ONE of the self-care treats I’ve chosen to indulge in, for my own sanity, is never to torment myself by watching a Muhammadu Buhari interview on television, but a good-natured yet “troublesome” friend of mine for whom I have profound respect never ceases to mischievously tyrannize me by forcing me to watch Buhari’s interviews obviously because he knows that seeing Buhari’s trademark parapraxises and unfailingly disastrous rhetorical incompetence would extract a response from me.

It was the friend who first sent me a link to the interview Buhari granted to Channels Television’s Maupe Ogun-Yusuf and Seun Okinbaloye on Thursday. After enduring 45 minutes of merciless self-torture to watch Buhari’s hollow, sadly familiar, and well-rehearsed ramblings, I came away with the same impressions I’ve always had of him.

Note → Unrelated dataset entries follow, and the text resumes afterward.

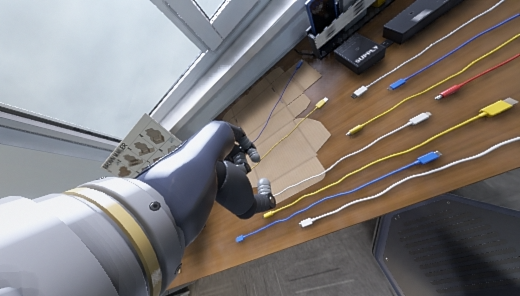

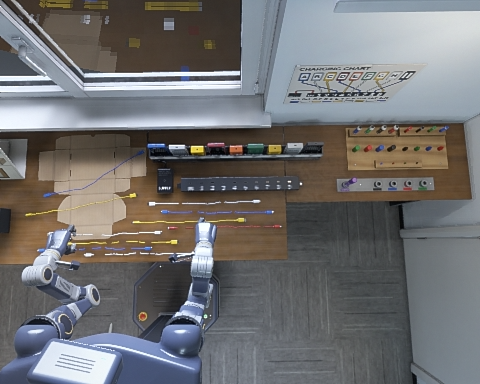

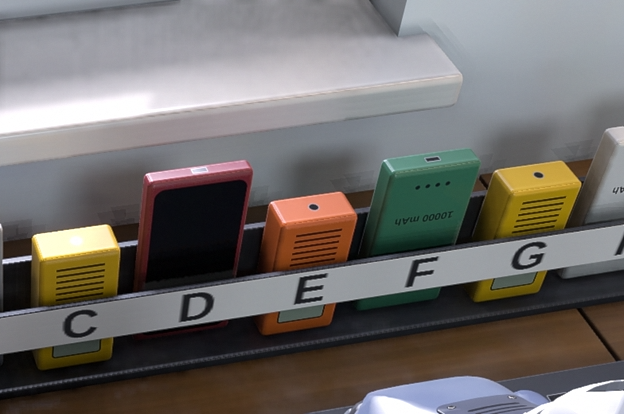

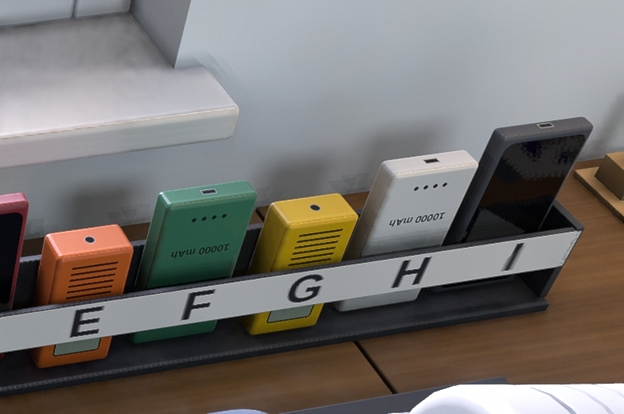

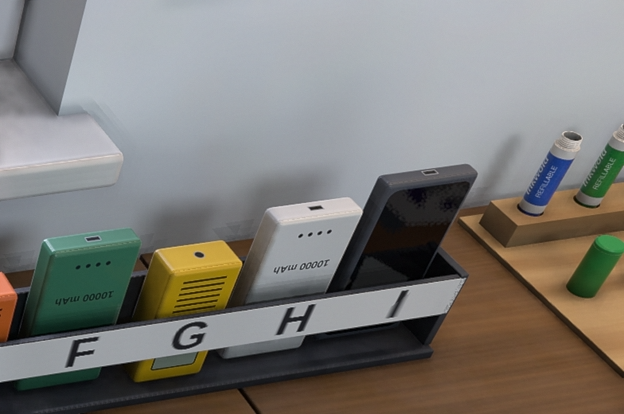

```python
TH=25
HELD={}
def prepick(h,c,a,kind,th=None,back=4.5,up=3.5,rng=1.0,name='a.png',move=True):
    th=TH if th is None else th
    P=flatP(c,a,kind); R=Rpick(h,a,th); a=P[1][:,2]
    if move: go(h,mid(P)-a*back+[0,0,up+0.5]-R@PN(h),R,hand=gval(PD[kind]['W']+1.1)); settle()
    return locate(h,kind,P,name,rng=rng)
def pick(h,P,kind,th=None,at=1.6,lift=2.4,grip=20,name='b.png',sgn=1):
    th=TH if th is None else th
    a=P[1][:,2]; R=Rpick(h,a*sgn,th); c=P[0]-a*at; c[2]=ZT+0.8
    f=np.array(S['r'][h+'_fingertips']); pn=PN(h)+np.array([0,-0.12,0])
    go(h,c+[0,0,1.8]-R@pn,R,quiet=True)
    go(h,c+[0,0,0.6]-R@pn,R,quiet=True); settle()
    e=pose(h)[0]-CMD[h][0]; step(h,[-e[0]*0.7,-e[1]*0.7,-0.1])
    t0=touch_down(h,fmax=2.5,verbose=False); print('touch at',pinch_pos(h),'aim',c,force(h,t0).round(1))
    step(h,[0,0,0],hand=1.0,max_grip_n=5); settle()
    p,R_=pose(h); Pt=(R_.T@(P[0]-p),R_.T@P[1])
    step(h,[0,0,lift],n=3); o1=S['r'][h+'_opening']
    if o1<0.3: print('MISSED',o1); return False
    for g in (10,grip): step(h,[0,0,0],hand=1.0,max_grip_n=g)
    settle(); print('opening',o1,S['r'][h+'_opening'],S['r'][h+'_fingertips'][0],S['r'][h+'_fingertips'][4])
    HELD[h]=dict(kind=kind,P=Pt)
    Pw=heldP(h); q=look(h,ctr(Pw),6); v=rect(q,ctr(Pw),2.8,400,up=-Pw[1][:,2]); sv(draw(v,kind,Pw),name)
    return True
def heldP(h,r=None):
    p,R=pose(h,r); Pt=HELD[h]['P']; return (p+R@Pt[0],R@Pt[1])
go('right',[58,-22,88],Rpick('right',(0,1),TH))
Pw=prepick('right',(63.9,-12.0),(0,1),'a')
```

I’ll taxonomize these impressions into three broad categories.

One, Buhari has a fixed, limited, predictable, and stereotyped repertoire of responses to every question or concern about Nigeria that he never transcends. For example, every response to questions his regime is abidingly prefaced with remarks about how the APC in 2015 ran on a campaign to stamp out insecurity, revamp the economy, and fight corruption. It’s a refrain he must repeat in every damn interview, and it’s immaterial if it is relevant to the question he was asked.

When he is questioned about the endemic insecurity in the country and the deepening oceans of blood that drench the land, like clockwork, he never fails to talk about how some local governments in Borno and Yobe used to be under the control of Boko Haram in 2015 and how his regime has liberated these local governments. He has said this in every public statement or interview since 2015. This is, of course, not true.

Even the Shehu of Borno told Buhari on November 30, 2018, that “the people of Borno State are still under Boko Haram siege,” that “Nobody can dare move out of Maiduguri by 10 kilometres without being confronted/attacked by Boko Haram,” and that “Quite a number of farmers are being killed and kidnapped on a daily basis.”

Boko Haram factions tax citizens in rural Borno and Yobe (a clear indication of their control of the states), and way more soldiers have been murdered by Boko Haram in the time Buhari has been in power than at any time in peacetime Nigeria.

When any question borders on rural and urban banditry in which Fulani outlaws are the perpetrators, his predictably safe, standard, prepackaged response is to regurgitate the nonsense about colonial cattle routes and grazing grounds.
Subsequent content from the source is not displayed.